А на финише царило форменное безумие. Распорядитель с трудом выпихивал с трассы разгоряченных болельщиков, чтобы не угодили под колеса. А те махали руками, кричали, подбадривали. Сейчас не было понятно, кто за кого, но это было и неважно. Главное — я победил. Спустя пару секунд подлетели остальные мобили. Водители повыскакивали из своих экипажей, и кинулись ко мне. Признаться, я поначалу немного испугался. А когда эти восторженные почитатели высокого искусства пилотирования мобилей, невзирая на мои протесты, вытащили меня из-за руля и принялись качать, вот тогда мне стало страшно по-настоящему.
Глава 10
Когда мы возвращались в особняк Игнатьевых, вести мобиль пришлось мне.
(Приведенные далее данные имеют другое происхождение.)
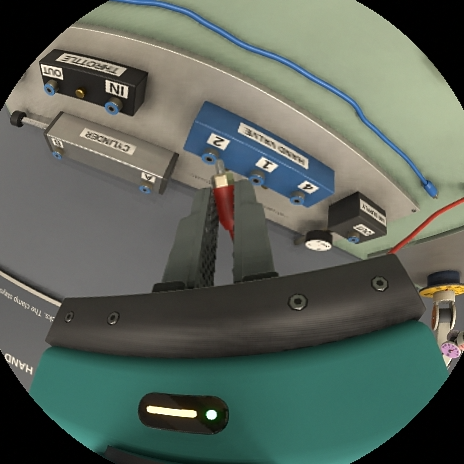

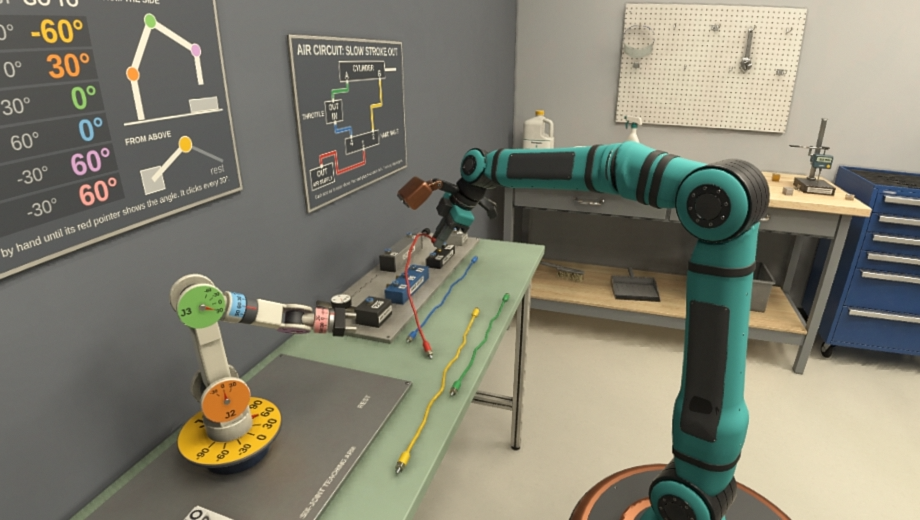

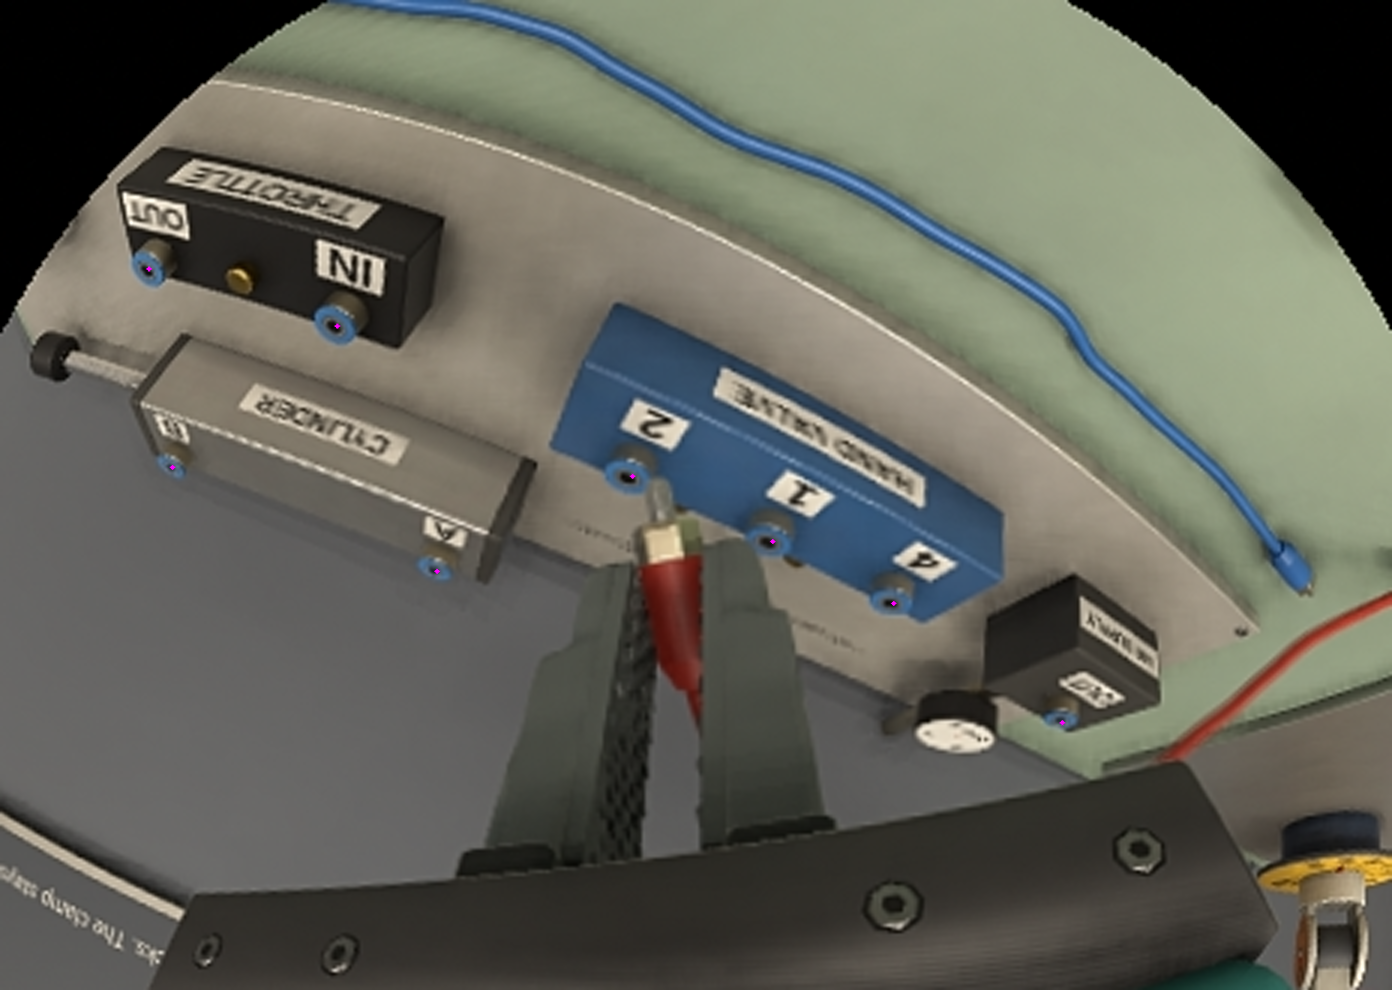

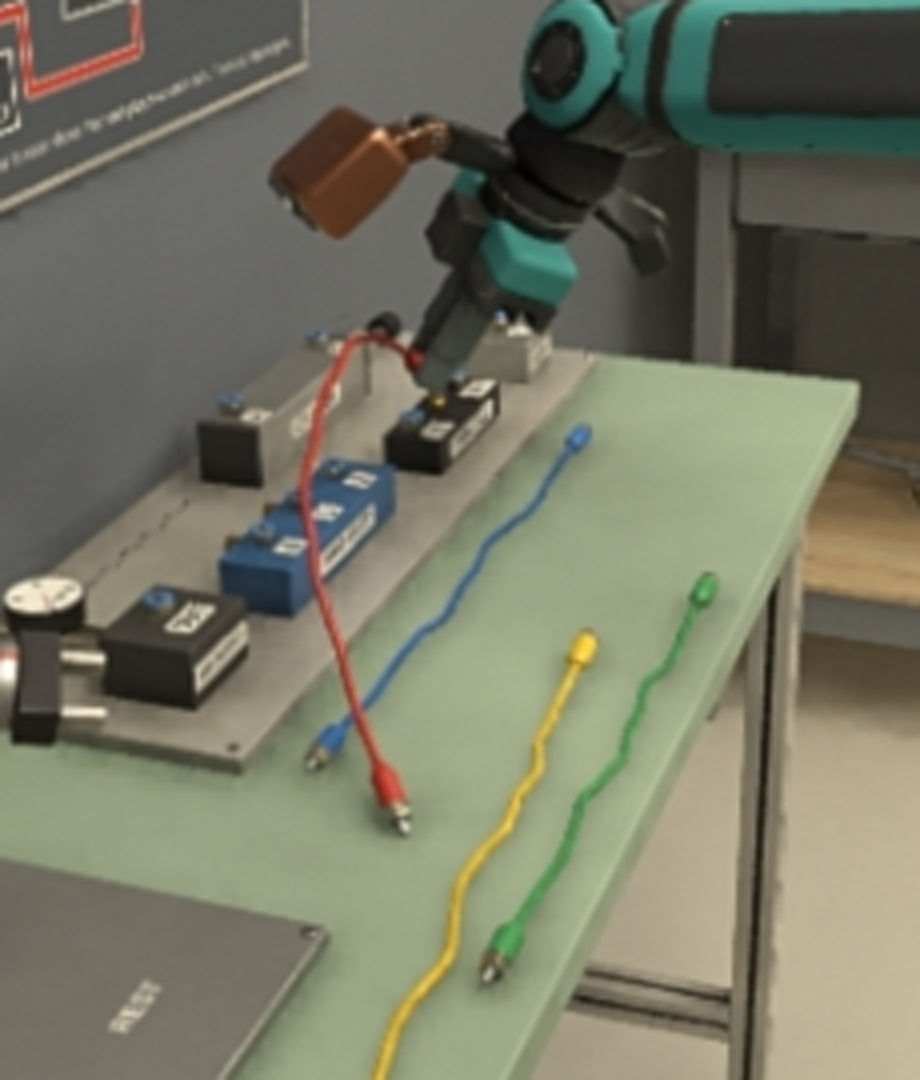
А журналист всю дорогу рассказывал о том, какой я замечательный гонщик, какой я чудесный механик и как здорово, что счастливый случай свел нас давеча в парке. Федор Иванович радовался обновленному мобилю, своему и моему успеху и признанию маститых мобильных тусовщиков Тамбова. Я тоже радовался. Радовался тому, что переделка мобиля оказалась-таки удачной, что хотя бы чудом, но победил в этой случайной гонке, что меня не уронили радостные болельщики и, в конце концов, тому, что стал богаче на целые две сотни рублей. Я пытался сотню вручить Игнатьеву: все-таки именно его аппарат участвовал в заездах, но мой приятель, пребывая в состоянии эйфории, наотрез отказался взять свою долю.